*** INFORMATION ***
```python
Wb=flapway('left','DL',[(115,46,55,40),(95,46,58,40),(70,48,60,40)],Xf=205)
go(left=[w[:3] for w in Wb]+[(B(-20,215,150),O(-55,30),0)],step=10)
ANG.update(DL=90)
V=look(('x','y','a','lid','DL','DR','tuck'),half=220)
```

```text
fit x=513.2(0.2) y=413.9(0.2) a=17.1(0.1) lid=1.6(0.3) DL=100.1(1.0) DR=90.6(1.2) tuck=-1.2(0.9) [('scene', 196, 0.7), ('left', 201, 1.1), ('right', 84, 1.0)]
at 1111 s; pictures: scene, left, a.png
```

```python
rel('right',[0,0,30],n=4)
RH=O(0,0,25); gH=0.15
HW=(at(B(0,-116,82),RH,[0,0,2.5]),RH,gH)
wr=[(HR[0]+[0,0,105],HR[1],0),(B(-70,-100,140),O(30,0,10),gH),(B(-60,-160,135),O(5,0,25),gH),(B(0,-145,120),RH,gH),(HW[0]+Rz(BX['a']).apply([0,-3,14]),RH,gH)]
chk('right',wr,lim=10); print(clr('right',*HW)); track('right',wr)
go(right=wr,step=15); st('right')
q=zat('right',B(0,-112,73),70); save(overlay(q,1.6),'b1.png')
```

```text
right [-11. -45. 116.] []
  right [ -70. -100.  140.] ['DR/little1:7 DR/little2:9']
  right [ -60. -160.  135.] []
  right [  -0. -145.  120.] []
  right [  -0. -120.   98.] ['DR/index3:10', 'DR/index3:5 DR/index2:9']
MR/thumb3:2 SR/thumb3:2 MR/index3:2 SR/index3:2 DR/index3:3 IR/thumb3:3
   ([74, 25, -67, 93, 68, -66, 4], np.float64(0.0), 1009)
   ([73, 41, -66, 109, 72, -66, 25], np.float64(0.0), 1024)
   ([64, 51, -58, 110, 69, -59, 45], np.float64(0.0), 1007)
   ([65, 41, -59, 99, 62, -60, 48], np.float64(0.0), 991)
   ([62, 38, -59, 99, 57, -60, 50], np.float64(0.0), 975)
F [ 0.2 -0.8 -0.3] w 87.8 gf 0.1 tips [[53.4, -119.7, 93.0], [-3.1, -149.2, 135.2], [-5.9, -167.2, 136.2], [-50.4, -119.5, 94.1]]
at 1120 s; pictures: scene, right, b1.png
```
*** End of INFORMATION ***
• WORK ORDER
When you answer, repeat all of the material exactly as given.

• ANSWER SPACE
```python
Wb=flapway('left','DL',[(115,46,55,40),(95,46,58,40),(70,48,60,40)],Xf=205)
go(left=[w[:3] for w in Wb]+[(B(-20,215,150),O(-55,30),0)],step=10)
ANG.update(DL=90)
V=look(('x','y','a','lid','DL','DR','tuck'),half=220)
```

```text
fit x=513.2(0.2) y=413.9(0.2) a=17.1(0.1) lid=1.6(0.3) DL=100.1(1.0) DR=90.6(1.2) tuck=-1.2(0.9) [('scene', 196, 0.7), ('left', 201, 1.1), ('right', 84, 1.0)]
at 1111 s; pictures: scene, left, a.png
```

```python
rel('right',[0,0,30],n=4)
RH=O(0,0,25); gH=0.15
HW=(at(B(0,-116,82),RH,[0,0,2.5]),RH,gH)
wr=[(HR[0]+[0,0,105],HR[1],0),(B(-70,-100,140),O(30,0,10),gH),(B(-60,-160,135),O(5,0,25),gH),(B(0,-145,120),RH,gH),(HW[0]+Rz(BX['a']).apply([0,-3,14]),RH,gH)]
chk('right',wr,lim=10); print(clr('right',*HW)); track('right',wr)
go(right=wr,step=15); st('right')
q=zat('right',B(0,-112,73),70); save(overlay(q,1.6),'b1.png')
```

```text
right [-11. -45. 116.] []
  right [ -70. -100.  140.] ['DR/little1:7 DR/little2:9']
  right [ -60. -160.  135.] []
  right [  -0. -145.  120.] []
  right [  -0. -120.   98.] ['DR/index3:10', 'DR/index3:5 DR/index2:9']
MR/thumb3:2 SR/thumb3:2 MR/index3:2 SR/index3:2 DR/index3:3 IR/thumb3:3
   ([74, 25, -67, 93, 68, -66, 4], np.float64(0.0), 1009)
   ([73, 41, -66, 109, 72, -66, 25], np.float64(0.0), 1024)
   ([64, 51, -58, 110, 69, -59, 45], np.float64(0.0), 1007)
   ([65, 41, -59, 99, 62, -60, 48], np.float64(0.0), 991)
   ([62, 38, -59, 99, 57, -60, 50], np.float64(0.0), 975)
F [ 0.2 -0.8 -0.3] w 87.8 gf 0.1 tips [[53.4, -119.7, 93.0], [-3.1, -149.2, 135.2], [-5.9, -167.2, 136.2], [-50.4, -119.5, 94.1]]
at 1120 s; pictures: scene, right, b1.png
```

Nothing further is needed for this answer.